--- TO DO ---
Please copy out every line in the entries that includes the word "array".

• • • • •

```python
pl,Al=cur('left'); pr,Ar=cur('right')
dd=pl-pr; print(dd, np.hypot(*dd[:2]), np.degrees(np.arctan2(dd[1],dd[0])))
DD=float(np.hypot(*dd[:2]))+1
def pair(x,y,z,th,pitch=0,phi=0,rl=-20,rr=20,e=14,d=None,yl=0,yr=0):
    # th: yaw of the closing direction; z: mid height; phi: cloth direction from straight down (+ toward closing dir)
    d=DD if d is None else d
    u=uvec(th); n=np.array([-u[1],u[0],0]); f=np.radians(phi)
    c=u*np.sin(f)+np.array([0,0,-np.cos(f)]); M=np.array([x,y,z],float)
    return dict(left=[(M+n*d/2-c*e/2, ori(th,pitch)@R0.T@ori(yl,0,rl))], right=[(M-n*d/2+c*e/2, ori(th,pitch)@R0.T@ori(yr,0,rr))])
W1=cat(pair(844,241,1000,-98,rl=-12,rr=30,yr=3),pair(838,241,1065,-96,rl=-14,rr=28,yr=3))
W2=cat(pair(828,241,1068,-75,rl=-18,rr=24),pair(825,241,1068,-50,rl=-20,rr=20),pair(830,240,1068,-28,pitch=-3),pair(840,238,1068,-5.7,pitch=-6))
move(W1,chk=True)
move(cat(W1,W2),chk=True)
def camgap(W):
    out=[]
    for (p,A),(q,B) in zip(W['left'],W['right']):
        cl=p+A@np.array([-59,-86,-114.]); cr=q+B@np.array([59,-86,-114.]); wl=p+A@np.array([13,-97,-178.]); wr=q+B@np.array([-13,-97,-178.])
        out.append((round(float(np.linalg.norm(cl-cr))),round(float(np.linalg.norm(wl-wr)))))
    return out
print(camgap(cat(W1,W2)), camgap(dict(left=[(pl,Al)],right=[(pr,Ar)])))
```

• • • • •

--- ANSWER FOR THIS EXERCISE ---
    u=uvec(th); n=np.array([-u[1],u[0],0]); f=np.radians(phi)
    c=u*np.sin(f)+np.array([0,0,-np.cos(f)]); M=np.array([x,y,z],float)
        cl=p+A@np.array([-59,-86,-114.]); cr=q+B@np.array([59,-86,-114.]); wl=p+A@np.array([13,-97,-178.]); wr=q+B@np.array([-13,-97,-178.])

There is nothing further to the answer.